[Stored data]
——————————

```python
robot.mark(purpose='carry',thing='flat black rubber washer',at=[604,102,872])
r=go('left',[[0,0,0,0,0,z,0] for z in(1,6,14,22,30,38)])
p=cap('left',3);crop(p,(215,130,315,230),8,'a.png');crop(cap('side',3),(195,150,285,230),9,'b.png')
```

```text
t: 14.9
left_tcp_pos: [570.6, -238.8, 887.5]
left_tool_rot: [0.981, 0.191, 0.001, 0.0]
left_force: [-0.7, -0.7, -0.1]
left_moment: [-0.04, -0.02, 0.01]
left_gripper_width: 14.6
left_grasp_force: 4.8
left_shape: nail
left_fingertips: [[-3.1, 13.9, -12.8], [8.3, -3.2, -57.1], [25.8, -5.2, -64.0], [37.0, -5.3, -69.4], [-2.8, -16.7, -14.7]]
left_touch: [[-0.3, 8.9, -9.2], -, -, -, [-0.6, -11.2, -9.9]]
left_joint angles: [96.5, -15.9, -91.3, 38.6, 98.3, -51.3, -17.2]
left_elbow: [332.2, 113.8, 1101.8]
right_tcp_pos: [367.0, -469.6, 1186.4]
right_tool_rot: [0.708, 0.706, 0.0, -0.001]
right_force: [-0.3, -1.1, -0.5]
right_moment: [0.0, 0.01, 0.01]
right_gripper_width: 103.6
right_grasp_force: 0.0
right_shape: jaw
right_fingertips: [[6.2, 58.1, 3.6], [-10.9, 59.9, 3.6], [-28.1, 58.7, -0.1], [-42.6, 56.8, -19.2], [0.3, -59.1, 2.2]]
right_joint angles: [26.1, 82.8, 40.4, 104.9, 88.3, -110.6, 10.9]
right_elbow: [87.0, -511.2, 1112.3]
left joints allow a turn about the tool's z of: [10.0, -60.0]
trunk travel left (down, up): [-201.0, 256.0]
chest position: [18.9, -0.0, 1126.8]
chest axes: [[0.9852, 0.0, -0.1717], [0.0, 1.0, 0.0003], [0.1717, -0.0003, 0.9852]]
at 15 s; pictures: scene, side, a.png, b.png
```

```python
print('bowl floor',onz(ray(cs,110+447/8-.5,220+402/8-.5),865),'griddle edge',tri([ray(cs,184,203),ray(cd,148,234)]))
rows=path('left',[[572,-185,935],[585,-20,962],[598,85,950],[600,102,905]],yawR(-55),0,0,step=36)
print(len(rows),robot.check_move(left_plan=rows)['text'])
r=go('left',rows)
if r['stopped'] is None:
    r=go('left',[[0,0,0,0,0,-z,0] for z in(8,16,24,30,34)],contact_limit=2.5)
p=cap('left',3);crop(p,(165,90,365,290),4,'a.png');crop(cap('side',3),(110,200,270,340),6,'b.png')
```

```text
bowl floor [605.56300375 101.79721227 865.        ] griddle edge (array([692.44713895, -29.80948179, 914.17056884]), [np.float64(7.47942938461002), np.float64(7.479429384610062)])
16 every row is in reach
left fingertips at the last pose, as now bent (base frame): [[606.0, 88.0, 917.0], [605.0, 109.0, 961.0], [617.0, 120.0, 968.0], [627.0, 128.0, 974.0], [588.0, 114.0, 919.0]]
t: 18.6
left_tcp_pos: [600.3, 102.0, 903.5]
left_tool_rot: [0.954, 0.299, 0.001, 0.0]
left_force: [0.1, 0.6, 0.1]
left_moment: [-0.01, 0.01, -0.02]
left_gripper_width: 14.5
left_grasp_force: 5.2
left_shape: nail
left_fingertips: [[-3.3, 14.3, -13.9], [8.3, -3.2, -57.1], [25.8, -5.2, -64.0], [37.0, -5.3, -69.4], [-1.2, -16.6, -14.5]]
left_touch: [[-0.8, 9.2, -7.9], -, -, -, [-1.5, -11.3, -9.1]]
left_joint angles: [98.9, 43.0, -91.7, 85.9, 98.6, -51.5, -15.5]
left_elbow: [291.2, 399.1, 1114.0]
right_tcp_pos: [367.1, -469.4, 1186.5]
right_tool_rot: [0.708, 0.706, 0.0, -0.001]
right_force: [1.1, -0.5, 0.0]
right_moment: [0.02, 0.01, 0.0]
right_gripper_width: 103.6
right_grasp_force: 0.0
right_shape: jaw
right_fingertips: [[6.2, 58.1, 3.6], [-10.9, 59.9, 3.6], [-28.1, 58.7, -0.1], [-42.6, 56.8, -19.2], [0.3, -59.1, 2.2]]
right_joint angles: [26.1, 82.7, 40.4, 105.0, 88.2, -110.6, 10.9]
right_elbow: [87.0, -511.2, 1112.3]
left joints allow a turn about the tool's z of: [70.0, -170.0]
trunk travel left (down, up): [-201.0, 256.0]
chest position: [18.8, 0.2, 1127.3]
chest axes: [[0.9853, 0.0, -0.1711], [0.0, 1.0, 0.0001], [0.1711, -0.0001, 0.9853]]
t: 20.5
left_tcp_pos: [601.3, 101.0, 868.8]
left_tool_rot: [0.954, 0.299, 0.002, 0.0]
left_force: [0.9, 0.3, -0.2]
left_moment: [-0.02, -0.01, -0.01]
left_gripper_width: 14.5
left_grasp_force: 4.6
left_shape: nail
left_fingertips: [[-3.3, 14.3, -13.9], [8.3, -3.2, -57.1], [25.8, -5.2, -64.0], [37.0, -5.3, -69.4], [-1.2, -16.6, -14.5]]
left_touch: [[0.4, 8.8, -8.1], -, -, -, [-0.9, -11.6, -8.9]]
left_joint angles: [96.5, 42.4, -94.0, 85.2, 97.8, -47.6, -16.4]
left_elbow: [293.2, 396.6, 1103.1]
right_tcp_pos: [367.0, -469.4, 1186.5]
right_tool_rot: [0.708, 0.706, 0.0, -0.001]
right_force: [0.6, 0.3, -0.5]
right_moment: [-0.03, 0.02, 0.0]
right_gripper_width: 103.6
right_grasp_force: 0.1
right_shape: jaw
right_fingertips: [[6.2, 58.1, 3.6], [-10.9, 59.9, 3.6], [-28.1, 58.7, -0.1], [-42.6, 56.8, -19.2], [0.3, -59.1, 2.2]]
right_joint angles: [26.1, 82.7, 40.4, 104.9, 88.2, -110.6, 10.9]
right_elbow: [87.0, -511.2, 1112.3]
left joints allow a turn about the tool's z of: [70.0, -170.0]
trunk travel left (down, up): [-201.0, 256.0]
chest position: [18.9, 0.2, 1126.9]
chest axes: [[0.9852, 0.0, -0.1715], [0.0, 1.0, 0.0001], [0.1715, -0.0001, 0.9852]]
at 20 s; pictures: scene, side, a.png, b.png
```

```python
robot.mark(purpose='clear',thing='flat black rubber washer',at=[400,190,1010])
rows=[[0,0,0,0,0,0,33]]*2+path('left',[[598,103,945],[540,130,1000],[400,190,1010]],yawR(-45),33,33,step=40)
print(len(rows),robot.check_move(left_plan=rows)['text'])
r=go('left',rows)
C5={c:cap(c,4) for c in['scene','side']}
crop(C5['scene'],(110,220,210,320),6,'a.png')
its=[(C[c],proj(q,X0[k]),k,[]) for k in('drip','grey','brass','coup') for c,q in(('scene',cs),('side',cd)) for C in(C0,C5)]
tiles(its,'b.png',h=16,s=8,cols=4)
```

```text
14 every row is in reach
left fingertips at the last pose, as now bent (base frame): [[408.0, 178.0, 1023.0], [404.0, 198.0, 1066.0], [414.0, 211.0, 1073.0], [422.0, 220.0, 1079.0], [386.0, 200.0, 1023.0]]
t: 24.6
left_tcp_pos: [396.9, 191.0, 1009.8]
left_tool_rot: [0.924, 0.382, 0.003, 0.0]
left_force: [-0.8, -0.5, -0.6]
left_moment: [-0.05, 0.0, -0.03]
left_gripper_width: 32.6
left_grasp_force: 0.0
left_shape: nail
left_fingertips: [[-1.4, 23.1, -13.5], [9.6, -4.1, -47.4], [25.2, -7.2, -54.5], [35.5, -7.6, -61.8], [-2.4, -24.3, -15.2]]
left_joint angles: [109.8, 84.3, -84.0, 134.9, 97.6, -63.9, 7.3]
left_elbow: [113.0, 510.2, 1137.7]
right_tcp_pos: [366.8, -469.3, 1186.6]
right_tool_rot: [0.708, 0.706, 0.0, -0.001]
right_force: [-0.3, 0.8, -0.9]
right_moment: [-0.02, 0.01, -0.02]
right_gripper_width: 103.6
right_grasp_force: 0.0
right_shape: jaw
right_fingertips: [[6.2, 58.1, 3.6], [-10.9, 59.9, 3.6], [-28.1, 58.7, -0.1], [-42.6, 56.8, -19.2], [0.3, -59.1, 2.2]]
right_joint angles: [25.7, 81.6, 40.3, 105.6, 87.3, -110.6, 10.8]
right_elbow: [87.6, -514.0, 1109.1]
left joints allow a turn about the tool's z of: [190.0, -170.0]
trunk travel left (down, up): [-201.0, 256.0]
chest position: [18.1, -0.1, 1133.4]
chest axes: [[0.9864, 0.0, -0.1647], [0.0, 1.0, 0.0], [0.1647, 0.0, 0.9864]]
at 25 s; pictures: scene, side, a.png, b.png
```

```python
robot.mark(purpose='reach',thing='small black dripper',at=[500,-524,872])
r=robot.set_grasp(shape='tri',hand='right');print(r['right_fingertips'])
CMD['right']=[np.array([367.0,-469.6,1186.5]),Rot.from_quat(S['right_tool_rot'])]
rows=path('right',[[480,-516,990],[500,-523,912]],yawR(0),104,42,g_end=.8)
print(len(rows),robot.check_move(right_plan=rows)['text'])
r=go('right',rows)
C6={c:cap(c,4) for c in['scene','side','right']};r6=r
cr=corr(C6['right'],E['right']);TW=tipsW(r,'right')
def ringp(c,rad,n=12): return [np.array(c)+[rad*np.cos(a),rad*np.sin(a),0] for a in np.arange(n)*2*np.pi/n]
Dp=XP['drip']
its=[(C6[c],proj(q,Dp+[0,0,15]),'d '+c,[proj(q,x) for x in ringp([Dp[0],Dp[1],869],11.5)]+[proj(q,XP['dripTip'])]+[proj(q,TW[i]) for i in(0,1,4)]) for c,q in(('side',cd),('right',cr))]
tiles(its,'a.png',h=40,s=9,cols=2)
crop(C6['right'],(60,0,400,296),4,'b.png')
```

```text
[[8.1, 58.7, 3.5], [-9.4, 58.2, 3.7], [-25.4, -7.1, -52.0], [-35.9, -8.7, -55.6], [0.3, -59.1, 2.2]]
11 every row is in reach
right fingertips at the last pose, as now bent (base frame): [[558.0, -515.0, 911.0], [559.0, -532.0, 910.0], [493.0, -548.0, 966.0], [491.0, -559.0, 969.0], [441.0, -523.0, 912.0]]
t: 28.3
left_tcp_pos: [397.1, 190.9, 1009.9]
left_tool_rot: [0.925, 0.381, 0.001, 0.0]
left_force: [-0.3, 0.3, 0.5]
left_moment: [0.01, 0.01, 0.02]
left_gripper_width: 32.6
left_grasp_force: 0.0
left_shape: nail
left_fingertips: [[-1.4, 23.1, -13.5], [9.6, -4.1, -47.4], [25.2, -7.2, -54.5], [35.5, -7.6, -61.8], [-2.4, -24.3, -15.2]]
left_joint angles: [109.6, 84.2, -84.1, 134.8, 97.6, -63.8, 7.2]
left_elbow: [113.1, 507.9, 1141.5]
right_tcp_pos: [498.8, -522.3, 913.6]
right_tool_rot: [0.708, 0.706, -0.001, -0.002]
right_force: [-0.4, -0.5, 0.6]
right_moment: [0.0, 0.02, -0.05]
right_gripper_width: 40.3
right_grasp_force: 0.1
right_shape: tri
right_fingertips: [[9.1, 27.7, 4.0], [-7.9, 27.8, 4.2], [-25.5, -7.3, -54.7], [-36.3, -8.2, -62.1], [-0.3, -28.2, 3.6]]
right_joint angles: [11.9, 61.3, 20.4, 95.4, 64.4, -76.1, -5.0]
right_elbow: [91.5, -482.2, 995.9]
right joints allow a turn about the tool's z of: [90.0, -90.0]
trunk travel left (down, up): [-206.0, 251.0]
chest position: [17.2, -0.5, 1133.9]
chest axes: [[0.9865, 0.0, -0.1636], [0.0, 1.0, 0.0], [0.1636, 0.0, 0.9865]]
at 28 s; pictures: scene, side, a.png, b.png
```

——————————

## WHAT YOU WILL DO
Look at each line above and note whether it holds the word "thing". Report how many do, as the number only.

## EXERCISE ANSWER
3